"Blast" injury refers to the biophysical events and consequent pathophysiological changes occurring as a result of the effects of detonation and generated shock waves (260). Explosive forces decline rapidly from the blast source (261,262). Chemical explosions involve condensed reactants, which are of either low-order (<16 psi or lb/in.2) such as fireworks, or high-order (e.g., dynamite [263,264]). Diffuse reactant explosions involve a mixture of gas and/or particulate material with air (e.g., silo and coal mine explosions [263,265]). An explosion is sparked by either an ignition source (e.g., match), friction, static electricity, or overheating (265,266). All manners of death are possible (267,268).
"Pure" blast injury of internal organs can occur without any signs of external trauma (260). The direct effects are caused by a shock wave (primary blast injury [260,261,265,269-271]). A fraction of this shock wave is absorbed and propogated as a pressure wave in the body (260,272). Pressure greater than 300 psi destroys a human body (263). From the perspective of wave propagation, body tissues are of high viscosity, and as the wave passes through different tissues and organs, it is altered (260).

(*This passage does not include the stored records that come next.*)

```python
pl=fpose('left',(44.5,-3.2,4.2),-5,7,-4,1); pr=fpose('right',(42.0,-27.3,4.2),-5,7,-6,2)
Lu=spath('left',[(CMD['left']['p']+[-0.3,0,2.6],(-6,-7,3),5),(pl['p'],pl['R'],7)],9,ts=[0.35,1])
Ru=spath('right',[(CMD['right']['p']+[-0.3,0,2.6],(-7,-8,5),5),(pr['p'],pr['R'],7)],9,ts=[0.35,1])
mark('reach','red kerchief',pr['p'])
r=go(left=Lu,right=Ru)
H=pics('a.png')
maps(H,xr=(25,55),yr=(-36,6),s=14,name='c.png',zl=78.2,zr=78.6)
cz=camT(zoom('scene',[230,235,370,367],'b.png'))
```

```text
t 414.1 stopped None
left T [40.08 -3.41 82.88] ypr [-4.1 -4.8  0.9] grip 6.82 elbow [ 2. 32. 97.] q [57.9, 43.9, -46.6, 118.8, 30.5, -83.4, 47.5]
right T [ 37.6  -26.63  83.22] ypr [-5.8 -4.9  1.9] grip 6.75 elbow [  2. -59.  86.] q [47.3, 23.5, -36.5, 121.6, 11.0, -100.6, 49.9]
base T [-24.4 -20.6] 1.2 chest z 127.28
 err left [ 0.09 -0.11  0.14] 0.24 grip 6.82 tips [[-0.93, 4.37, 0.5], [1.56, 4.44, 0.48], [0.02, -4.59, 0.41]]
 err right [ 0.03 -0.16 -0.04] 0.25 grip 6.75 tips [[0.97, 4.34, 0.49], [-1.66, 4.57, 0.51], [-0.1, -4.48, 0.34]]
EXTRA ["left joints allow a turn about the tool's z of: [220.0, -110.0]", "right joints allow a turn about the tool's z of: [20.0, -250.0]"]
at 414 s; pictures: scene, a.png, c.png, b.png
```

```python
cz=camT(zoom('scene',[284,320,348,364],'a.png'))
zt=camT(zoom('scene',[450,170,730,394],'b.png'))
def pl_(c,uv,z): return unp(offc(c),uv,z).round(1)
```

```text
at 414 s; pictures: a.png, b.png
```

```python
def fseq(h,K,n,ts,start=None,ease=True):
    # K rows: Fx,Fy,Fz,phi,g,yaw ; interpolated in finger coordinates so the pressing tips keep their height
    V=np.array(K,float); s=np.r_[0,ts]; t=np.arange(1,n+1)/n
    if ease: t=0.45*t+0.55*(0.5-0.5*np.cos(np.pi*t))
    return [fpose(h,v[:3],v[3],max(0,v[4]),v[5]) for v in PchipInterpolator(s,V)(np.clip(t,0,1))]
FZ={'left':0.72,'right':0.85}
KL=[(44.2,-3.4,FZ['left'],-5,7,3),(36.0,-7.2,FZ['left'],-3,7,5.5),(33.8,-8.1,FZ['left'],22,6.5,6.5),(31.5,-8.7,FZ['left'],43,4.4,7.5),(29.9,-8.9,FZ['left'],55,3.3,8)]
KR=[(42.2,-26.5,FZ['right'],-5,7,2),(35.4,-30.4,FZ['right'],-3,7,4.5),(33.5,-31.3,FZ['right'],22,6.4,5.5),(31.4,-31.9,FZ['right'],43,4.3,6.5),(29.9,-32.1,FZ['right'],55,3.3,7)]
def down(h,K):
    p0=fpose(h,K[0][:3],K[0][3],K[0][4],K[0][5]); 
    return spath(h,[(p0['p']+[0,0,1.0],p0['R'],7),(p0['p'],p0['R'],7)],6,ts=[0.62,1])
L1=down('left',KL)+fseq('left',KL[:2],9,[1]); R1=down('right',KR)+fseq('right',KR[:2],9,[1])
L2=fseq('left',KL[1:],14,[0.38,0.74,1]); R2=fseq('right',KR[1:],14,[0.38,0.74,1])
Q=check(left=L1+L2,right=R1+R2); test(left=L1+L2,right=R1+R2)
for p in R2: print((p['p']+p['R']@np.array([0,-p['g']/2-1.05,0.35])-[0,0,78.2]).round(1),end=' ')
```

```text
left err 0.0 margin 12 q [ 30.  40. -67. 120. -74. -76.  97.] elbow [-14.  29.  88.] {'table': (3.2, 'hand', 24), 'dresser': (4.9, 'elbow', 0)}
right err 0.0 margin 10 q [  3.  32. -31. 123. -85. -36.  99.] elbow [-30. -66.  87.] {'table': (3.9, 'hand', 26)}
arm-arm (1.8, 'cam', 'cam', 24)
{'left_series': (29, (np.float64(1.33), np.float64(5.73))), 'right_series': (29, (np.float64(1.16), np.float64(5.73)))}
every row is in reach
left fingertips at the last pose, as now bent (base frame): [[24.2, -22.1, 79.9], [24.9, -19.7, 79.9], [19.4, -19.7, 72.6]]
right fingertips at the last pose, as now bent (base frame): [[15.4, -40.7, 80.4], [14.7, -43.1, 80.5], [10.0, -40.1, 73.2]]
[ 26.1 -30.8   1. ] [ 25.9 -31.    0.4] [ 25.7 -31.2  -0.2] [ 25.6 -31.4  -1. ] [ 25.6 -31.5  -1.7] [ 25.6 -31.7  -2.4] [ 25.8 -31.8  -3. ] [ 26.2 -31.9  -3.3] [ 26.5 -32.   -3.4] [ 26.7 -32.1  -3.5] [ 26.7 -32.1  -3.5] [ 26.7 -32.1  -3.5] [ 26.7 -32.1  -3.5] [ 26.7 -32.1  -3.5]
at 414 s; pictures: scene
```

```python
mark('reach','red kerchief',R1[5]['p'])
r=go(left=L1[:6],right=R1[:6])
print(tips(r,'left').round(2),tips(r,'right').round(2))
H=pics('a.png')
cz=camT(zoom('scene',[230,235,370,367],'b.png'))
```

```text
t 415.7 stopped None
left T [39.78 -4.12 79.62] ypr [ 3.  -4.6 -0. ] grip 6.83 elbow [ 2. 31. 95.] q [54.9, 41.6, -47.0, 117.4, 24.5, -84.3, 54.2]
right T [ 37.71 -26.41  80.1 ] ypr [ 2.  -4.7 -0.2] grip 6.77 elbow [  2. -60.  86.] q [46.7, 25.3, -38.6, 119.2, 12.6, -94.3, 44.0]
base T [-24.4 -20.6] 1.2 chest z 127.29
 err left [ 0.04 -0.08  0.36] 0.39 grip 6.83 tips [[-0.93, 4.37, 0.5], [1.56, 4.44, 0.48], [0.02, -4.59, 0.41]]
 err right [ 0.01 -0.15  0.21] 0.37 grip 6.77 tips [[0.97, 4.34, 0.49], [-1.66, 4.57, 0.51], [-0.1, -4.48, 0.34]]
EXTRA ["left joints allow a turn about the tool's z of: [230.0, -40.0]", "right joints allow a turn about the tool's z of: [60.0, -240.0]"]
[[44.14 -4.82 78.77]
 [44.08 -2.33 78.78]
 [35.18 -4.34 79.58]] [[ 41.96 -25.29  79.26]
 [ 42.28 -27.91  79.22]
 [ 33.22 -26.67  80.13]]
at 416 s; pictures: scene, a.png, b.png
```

The most vulnerable parts of the body are air- and gas-containing organs (260,261). Hollow structures are more susceptible because of the bursting effect by stress waves,
which concentrate at the interface between media having large differences in density (260,261). This is enhanced when a pressure wave breaks out of a liquid medium into a gaseous environment (e.g., alveoli, GI tract; refs. 260,273, and 274). Lung injury occurs if the chest wall is depressed at a velocity of at least 20 m/s (46 mph) in less than 0.5 ms (260,261). Blast forces also generate shear waves, which grossly distort or overcome the normal elasticity of tissue and organs by differential motion of adjacent, connected structures (261). Solid organs are susceptible to this type of acceleration-deceleration mechanism (275). An underwater blast exerts its injurious effects over greater distances than an air blast (260).
Table 4 Blast Injuries
• External injuries
° Total body disintegration indicates high-order condensed explosive at close range (260,262,263,274)
° Mangling of body near explosion with parts of extremities amputated (262,274). Craniofacial injuries, if suicide (267). Lower limb amputations typical of standing or seated individual (Fig. 37; ref. 277). Hand injuries, if explosive device held (Fig. 38; refs. 267, 271, 278, and 279) ° Projectile injury (263,265,274; Fig. 39) ° Punctate lacerations (274)
° Dust tattooing (274). Black soiling from explosive materials (263) ° Injury from fallen rubble (274)
° Burns (flash burns and singed hair seen on victims in immediate vicinity; see Fig. 40 and ref. 274)
° Propulsion of victim into other structures leading to secondary injuries (271)
• CNS hemorrhages (meninges, brain, nerve roots )
• Retinal hemorrhage (271)
• Eardrum rupture (a primary blast effect [260,271,272,275,276,280,281])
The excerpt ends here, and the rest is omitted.